Due to the development of obstetrical techniques and perinatal medicine, and advancement of neonatal intensive care, the survival rate of premature babies has been increased over the years (1,2). Associated complications, however, are also rising, particularly in brain injuries (3). The incidence of neonatal brain injury occurs in >10% of all premature babies (4). Neonatal white matter injury (WMI) is a common type of brain injury in premature babies. Pathological features of WMI include abundant infiltration of microglia, damaged oligodendrocytes, formation of astrocytes, myelin damage and axonal injury.
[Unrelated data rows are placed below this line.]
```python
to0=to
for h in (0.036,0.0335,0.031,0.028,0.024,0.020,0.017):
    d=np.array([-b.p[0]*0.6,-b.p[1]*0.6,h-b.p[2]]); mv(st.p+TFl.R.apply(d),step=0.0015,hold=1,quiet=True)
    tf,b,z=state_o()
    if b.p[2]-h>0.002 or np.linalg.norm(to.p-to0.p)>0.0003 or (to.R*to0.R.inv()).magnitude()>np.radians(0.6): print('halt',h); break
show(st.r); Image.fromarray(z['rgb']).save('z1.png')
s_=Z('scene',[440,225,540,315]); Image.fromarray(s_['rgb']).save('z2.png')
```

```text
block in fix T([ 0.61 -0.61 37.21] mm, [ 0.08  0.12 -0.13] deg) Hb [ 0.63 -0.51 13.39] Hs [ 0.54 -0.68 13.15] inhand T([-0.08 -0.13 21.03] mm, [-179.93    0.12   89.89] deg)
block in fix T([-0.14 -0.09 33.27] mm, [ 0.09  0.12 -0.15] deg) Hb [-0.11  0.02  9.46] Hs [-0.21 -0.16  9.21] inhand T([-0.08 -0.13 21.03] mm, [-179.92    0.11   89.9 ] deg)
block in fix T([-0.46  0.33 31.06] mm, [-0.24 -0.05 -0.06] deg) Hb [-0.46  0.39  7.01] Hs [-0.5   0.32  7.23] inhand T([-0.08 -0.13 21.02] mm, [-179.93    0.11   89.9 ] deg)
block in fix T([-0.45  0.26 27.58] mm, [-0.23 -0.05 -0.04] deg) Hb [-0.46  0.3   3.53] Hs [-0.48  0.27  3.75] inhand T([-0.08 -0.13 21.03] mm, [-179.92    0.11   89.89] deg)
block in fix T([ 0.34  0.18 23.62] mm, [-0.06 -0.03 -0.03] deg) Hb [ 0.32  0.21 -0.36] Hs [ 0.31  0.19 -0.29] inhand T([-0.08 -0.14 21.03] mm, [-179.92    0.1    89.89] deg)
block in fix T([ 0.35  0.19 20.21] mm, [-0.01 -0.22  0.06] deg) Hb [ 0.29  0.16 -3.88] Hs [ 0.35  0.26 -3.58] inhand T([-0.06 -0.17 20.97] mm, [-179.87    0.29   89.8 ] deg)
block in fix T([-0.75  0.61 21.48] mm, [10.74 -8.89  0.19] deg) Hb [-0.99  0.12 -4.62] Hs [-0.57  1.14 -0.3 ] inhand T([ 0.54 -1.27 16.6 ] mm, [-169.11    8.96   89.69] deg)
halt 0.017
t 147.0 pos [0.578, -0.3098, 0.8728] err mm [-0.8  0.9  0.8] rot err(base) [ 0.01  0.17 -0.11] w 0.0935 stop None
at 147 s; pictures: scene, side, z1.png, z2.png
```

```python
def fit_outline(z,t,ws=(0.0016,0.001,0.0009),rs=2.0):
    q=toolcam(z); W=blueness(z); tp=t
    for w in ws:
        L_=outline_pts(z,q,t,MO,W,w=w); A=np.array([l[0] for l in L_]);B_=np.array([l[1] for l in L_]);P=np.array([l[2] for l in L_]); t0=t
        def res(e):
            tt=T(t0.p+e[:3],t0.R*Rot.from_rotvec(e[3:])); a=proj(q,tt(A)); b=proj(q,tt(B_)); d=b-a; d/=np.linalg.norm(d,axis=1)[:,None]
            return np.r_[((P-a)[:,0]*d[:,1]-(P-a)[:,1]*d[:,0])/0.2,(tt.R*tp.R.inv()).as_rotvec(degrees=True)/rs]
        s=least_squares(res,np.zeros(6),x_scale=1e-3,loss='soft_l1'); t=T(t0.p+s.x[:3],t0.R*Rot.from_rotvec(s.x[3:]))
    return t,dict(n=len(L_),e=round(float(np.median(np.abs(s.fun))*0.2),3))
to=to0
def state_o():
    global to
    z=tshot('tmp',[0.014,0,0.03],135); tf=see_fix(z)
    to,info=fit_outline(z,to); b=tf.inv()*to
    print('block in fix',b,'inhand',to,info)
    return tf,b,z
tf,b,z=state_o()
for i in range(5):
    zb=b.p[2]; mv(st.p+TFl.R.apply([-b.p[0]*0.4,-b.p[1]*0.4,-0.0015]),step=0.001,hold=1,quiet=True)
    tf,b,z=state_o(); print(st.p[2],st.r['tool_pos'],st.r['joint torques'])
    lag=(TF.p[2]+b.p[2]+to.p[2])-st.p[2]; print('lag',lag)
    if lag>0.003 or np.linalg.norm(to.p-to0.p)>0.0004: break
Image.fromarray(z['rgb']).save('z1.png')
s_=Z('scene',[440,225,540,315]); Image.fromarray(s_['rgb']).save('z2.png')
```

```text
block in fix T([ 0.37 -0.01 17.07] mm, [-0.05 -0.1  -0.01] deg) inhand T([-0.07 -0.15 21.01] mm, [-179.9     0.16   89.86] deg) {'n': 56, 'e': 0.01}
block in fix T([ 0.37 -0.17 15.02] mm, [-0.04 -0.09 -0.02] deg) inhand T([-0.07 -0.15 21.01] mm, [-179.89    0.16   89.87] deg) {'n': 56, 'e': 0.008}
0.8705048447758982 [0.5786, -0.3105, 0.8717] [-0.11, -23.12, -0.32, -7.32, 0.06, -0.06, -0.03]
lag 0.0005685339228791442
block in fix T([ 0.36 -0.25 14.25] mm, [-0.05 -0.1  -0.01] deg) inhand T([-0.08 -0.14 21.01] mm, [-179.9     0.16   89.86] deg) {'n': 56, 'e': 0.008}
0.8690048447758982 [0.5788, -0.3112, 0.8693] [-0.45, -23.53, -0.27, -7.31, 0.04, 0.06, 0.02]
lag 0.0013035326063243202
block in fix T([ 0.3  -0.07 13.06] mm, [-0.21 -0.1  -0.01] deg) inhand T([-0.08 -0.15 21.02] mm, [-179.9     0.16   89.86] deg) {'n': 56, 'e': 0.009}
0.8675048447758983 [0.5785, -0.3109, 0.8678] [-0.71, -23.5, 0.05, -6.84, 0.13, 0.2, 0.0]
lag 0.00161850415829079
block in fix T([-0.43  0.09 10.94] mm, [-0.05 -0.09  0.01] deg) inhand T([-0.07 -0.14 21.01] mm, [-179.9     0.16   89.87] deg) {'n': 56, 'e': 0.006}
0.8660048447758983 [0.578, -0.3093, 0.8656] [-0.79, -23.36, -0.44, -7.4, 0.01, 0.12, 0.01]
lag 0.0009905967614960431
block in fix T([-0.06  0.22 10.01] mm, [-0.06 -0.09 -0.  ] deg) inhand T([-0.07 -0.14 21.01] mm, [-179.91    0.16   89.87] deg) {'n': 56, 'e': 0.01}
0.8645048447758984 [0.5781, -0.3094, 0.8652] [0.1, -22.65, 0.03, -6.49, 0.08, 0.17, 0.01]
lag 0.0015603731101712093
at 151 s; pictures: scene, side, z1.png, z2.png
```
A severe manifestation is the softening of white matter around ventricular zones (5,6). Neonatal WMI is accompanied with neurological injury and neurodevelopment retardation to different extents (7). Severe WMI can cause intelligence and body development disorder, epilepsy, visual-auditory disorder and cerebral palsy, contributing to perinatal mortality and becoming a public health issue worldwide (8,9). Multiple factors can induce premature WMI, including intra-uterus infection, hypoxia, cerebral ischemia and fetal age (9). However, due to insufficient knowledge of WMI pathogenesis, currently no effective treatment exists, leaving only symptomatic treatment with unfavorable efficacy (10). Therefore, studying WMI pathogenesis should draw attention in pediatric and obstetric fields.

T helper cells (Th) can be divided into 2 subgroups, namely Th1 and Th2 cells (11). A recent study demonstrated the cross-regulation and inhibition between Th1 and Th2 cells via modulating cytokine secretion, further maintaining Th1-Th2 balance, and exerting important functions for the normal immune functions of the body (12). Th1 cells mainly secrete interleukin (IL)-2 and tumor necrosis factor-α (TNF-α), while Th2 cells secrete IL-4 and IL-10 (13). Th1/Th2 can maintain a homeostatic condition via self-regulation and cross-regulation targeting secreted cytokines, and it participates in the modulation of cellular and humoral immunity. As a member of transcriptional factor protein family, NF-κB participates in regulating cytokine secretion, and inflammatory or immune responses (14,15). A previous study demonstrated the close association between Th1-biased Th cell transition, plus the secretary level of body cytokines and abnormal expression of nuclear factor (NF)-κB and the occurrence of cerebral injury (16). The current study investigated the expression profile of Th1 and Th2 cytokines in WMI patients, in an attempt to illustrate the role and functions of Th1/Th1 alternation in WMI pathogenesis.

Patients and methods

General information

A total of 60 premature neonatal babies diagnosed with WMI were recruited from the Inner Mongolia People's Hospital (Huhehot, Inner Mongolia) from December 2014 to June 2015. There were 33 males and 27 females (gestation, 28–34 weeks; average gestation, 30±2 weeks; body weight at birth, 1,000–2,500 g; average (mean) body weight, 1,820±350 g). WMI was diagnosed by head ultrasound, which was performed by at least two pediatric consultants.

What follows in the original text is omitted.